Colomo llevaba sin ganar desde 2008, cuando se impuso en el Campeonato de España de la APG. Lo que son las cosas: aquel torneo lo ganó doblegando en un desempate a Gonzalo Fernández Castaño, sin duda uno de los jugadores más en forma del mundo en la actualidad.
Aquel fue su primer triunfo como profesional… Y hasta hoy. Los dos últimos años, especialmente, han sido para él un pequeño infierno. No encontraba el modo de hacer resultados. De plasmar todo el trabajo. Porque si algo es Colomo es precisamente eso: un currante. Que nadie se lleve a engaño por el aspecto cuidado y pulcro de este jugador, que hasta viste de corbata en competición, en una línea muy Hagen, años veinte. Todo un señor pincel.
Pero una cosa es que le guste cuidar su imagen y otra muy distinta que no sude la camiseta en el campo de prácticas. Es un corredor de fondo y hoy, en Sevilla, ha rematado su particular maratón. Este triunfo vale por un cheque de más de 12.000 euros y ya sabemos todos a donde va a ir a parar una buena parte: costeará los gastos de viaje y estancia en Bangkok a mediados del próximo mes de enero, pues allí se juega la Escuela del circuito asiático y allí estará Javier con toda probabilidad.
Contrariamente a lo que pudiera parecer (y a lo anunciado por Tengolf…), el torneo no se ha decidido en los dos últimos hoyos, los más complicados y espectaculares del campo, sino más bien en el par 3 del 16, que tampoco es manco, donde Javier embocaba contra tablero un putt muy largo y su máximo rival llegados a ese punto, Carlos Aguilar, se marchaba de allí con un doble bogey.
La jornada de golf ha sido casi de postal. Sol radiante y una ligera brisa en el Aljarafe sevillano. No es extraño que el número de tarjetas bajo par se haya doblado respecto a la mejor de las jornadas anteriores.
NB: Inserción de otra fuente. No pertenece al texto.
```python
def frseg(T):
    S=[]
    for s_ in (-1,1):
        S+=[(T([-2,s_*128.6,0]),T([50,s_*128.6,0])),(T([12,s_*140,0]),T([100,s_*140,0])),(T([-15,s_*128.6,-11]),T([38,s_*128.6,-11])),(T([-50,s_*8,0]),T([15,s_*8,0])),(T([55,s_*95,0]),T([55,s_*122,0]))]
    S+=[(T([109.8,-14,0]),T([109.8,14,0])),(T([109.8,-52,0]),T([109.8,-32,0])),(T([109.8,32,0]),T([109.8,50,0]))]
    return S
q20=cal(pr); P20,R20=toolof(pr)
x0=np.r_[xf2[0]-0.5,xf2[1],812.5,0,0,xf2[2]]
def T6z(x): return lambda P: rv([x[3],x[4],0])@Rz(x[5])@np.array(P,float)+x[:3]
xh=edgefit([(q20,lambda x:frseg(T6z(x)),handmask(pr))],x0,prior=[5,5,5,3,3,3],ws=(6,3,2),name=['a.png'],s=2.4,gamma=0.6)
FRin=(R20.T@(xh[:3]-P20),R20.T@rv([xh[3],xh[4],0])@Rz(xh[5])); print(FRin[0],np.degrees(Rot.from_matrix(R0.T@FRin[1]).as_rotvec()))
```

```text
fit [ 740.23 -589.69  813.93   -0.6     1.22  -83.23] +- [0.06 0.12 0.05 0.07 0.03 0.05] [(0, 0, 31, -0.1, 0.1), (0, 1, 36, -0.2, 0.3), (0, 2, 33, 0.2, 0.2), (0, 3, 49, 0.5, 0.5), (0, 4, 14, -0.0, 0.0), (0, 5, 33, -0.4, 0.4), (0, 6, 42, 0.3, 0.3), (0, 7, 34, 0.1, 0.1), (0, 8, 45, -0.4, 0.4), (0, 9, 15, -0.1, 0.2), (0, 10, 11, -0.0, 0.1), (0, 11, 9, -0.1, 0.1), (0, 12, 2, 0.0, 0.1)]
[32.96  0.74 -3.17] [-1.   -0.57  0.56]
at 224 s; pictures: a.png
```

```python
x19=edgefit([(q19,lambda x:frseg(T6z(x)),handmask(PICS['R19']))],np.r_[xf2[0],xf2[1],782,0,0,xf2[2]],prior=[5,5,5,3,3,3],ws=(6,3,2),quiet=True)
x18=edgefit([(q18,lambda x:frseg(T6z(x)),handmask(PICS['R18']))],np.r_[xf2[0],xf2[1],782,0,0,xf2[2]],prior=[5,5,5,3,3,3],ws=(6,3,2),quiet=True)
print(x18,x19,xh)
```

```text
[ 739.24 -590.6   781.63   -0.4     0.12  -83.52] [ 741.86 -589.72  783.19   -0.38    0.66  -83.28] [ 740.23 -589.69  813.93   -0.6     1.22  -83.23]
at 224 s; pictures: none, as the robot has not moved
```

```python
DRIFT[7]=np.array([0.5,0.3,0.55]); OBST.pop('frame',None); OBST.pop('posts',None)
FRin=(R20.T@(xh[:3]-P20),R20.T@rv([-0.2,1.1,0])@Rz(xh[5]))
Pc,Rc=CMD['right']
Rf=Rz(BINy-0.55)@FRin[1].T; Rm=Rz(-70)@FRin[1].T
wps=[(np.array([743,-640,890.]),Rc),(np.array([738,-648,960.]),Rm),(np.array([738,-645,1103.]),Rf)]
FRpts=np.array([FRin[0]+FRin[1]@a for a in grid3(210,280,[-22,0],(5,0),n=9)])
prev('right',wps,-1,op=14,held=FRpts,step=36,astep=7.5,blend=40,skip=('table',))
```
Borja Etchart (-7) igualaba con 64 golpes el mejor resultado de la semana, por ejemplo, pero venía desde muy atrás y la remontada se antojaba imposible. En el meridiano de la jornada aún teníamos a varios candidatos. Pero Campillo se electrocutaba en el green del 12, donde fallaba un putt muy corto de birdie. A partir de ahí ya nada fue lo mismo para él. Tampoco Oriol encontraba el modo de dejarse a tiro la victoria: nueve pares para finalizar firmaba el madrileño.
Aguilar, sin embargo, forzaba la máquina con birdies consecutivos en los hoyos 10, 11, 12 y 13, y se plantaba en el tee del 16 a un solo golpe del líder. Pero fue a fallar por el lado más complicado de recuperar y después tripateaba desde muy cerquita.
Eduardo de la Riva, que tras el 64 del jueves no volvía a encontrar las mejores sensaciones, ha terminado finalmente como ganador del Orden de Mérito.